Emma thinx: In a sewer a soiled hand will hold the lamp.

Postcard from Saint Savinien Sur Charente

Postcard from Saint Savinien

Just as I was thinking that I could live with the idea of being properly English, I arrived back at my home in France. I feel unpatriotic – like one of those reviled rebels who do not stand up for the National Anthem. I want you all to know that I do stand for the anthem. I also stand up for the Star Spangled Banner (I have family in the USA) and for La Marseillaise because I love France and it is a great song. I know I should be in England for the jubilee – but here is my home and I can only come when I can get away from the bus.

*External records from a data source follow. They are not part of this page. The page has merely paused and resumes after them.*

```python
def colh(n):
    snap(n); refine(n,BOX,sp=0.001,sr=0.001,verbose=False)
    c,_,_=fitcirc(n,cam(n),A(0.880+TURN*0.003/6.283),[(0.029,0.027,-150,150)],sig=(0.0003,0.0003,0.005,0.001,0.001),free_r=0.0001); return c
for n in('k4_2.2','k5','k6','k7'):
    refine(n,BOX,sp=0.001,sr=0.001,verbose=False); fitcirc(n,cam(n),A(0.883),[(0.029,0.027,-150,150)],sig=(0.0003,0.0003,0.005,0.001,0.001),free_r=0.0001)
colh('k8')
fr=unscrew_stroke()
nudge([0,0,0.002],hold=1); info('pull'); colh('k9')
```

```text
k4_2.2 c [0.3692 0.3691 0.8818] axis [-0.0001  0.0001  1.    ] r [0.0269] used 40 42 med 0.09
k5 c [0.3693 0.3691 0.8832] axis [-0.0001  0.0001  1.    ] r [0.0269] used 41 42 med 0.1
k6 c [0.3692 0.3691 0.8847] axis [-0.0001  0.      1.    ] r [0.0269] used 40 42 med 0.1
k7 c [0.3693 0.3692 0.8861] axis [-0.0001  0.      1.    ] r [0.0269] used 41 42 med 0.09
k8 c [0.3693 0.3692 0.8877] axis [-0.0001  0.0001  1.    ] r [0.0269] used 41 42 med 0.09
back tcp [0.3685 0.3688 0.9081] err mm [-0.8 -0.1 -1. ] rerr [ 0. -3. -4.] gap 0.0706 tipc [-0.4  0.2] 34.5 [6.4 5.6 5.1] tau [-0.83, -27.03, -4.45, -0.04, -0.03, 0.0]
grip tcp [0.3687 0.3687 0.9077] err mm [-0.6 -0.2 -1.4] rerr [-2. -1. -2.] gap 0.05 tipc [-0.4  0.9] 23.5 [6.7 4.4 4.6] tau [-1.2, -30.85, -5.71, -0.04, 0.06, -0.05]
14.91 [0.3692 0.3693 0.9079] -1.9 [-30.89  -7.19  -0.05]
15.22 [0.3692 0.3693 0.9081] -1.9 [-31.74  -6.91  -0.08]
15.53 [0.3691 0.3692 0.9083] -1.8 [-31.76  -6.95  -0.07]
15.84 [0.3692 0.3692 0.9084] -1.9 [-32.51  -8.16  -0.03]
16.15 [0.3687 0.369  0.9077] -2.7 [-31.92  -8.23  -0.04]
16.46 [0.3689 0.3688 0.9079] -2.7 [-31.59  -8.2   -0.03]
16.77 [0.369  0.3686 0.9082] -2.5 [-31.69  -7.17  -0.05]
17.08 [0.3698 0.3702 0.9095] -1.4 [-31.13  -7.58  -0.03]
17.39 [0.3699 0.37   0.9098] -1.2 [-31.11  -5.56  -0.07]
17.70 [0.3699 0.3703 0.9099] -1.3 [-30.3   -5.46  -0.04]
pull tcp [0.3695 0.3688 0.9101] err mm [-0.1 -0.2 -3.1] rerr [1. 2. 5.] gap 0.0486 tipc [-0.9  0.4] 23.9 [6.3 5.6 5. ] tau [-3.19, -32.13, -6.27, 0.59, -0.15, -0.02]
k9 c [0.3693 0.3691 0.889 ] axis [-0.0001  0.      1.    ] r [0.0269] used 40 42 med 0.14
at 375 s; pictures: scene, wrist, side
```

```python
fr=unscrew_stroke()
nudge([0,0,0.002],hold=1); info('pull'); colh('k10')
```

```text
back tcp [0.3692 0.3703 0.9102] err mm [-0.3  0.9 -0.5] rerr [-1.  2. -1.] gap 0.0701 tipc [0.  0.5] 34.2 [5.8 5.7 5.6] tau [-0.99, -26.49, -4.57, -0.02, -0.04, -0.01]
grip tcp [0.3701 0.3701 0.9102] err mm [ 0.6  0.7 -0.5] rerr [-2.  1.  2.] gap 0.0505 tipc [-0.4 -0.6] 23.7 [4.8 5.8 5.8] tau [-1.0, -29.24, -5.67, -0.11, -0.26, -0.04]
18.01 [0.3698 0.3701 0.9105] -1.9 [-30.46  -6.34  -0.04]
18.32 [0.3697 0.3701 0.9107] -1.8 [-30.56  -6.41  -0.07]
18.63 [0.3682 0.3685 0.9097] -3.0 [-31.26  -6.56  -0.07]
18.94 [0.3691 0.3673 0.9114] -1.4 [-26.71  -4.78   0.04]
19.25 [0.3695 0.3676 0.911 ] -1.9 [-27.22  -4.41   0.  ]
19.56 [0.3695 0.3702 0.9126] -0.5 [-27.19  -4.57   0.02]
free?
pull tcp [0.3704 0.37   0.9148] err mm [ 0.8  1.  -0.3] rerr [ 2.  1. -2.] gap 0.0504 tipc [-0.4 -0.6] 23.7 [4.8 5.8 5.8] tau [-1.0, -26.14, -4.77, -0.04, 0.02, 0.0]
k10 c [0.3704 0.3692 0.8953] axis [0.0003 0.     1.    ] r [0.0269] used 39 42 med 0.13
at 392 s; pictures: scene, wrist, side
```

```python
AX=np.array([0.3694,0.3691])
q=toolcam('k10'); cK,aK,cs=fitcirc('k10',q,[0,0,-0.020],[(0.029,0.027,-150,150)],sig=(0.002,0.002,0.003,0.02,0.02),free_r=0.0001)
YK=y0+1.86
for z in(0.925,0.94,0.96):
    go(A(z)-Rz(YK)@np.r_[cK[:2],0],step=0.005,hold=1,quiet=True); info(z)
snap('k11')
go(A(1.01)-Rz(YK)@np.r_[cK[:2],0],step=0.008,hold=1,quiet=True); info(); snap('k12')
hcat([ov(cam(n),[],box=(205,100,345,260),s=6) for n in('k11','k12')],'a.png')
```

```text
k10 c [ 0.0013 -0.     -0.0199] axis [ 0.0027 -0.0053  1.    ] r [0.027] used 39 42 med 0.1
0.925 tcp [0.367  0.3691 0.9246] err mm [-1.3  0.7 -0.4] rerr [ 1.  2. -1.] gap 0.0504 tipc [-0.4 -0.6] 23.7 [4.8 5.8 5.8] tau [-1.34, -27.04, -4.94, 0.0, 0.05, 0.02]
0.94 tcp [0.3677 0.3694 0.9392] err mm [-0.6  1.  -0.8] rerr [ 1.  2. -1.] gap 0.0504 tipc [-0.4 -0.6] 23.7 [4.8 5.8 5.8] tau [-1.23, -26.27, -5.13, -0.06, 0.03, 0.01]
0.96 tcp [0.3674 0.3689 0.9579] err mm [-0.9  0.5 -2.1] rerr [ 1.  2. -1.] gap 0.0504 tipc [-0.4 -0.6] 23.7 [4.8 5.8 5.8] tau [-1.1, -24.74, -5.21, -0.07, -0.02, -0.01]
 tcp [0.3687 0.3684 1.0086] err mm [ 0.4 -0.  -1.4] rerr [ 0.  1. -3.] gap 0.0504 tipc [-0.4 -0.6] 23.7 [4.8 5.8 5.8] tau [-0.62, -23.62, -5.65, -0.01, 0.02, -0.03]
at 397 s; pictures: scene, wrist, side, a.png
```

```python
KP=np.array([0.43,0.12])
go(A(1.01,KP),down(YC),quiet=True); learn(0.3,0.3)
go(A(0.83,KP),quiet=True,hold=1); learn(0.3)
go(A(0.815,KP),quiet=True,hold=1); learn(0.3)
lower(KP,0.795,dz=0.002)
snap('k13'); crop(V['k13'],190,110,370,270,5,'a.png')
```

And now for the big big question. I have French guests for dinner on Wednesday and I want to serve something very English. I am tempted to go for Sausage Toad – otherwise known as Toad In The Hole. It is delicious of course, but I cannot think of it without flashing back to factory canteen self service queues. Toad, beans n’chips fed Britain when we were Great and still made our own clothes pegs. I do smile at the idea of enormous fuel guzzling ships carrying huge containers from around the world filled with plastic clothes pegs. There must be some mistake. I’m sure that somewhere all this waste, greed and exploitation results from some simple mistake.

Going back to the meal, I am always a bit worried when cooking for French folk. At the breast it is common for infants to ask if goat’s milk is available with a little more ground pepper s’il vous plait. They are born as gourmets. The other problem is a translation ..”Crapaud Dans Le Trou” does not quite do it somehow. All the same I’m gonna go for it. I’ll put the recipe on Pinterest.

Rebekah Booked

Being home in France I have entirely lost the will to talk about anything momentous. Back in the UK all manner of show trials are shaping up and the entire police force is now working on Rebekah Brooks and the affairs of Mogul Murdoch. These folk are an unapproachable  social class to me but I do feel sorry for her. When we get a bit closer to the self righteous legal carnival I will wade in with some Blistering Sistering. All I will say for now is that when my lawn mower and bike were stolen last year, a police officer phoned to ask me if I knew who had done it. Since I did not, the case was closed. Hundreds and hundreds of cops are trying to nail one woman who might or might not have known about some celebrity phone hacking. It will cost millions – and who will pay? OK – you have guessed – you tax paying powerless non celebrity suckers. I do want to say that if you watched the Whitney Houston clip above and know her tragic story, – just remember that the “gutter press” attacked again and again the drug barons and hacked their phones while the police were sitting on their on hands. 


Rebekah Brooks would wince at being called comrade….But Comrade/Sister Brooks – we do know that this a show trial and for what it’s worth I am on your side as a woman and as a dispossessed News Of The World reader.

Don’t rush
Bridge over untroubled water


Big sky postcard day to take home
Venice – eat your heart out

Step This way
Roof and River

All I really want to do is share with you some images of my lovely town of Saint Savinien sur Charente in France. In this case public money has been spent on guys who know how to cut stone to create beauty. France is still a land of tradition and respect for the artisan.  The local mayor, Monsieur Jean-Claude Godinot is something of a visionary and has set about building works to make the place a joy to the eyes. A clumsy 1960’s concrete “Brutalist” old folks home blocked a view of the church. In the UK we would have had 10 committees, 4 bishops, a professional atheist, a protest group, a pro group, an undecided liberal/green coalition and two public enquiries. Here, we have one man, several earth moving machines and a vision. All the old folk were re-housed properly by the way. In less than a week, the view was restored. If you want a holiday or a break in France you should put this place on your list. Take a look at the photos of ce village de pierre et de l’eau.

Emma thinx: Let not the weight of Law extinguish the light of Justice.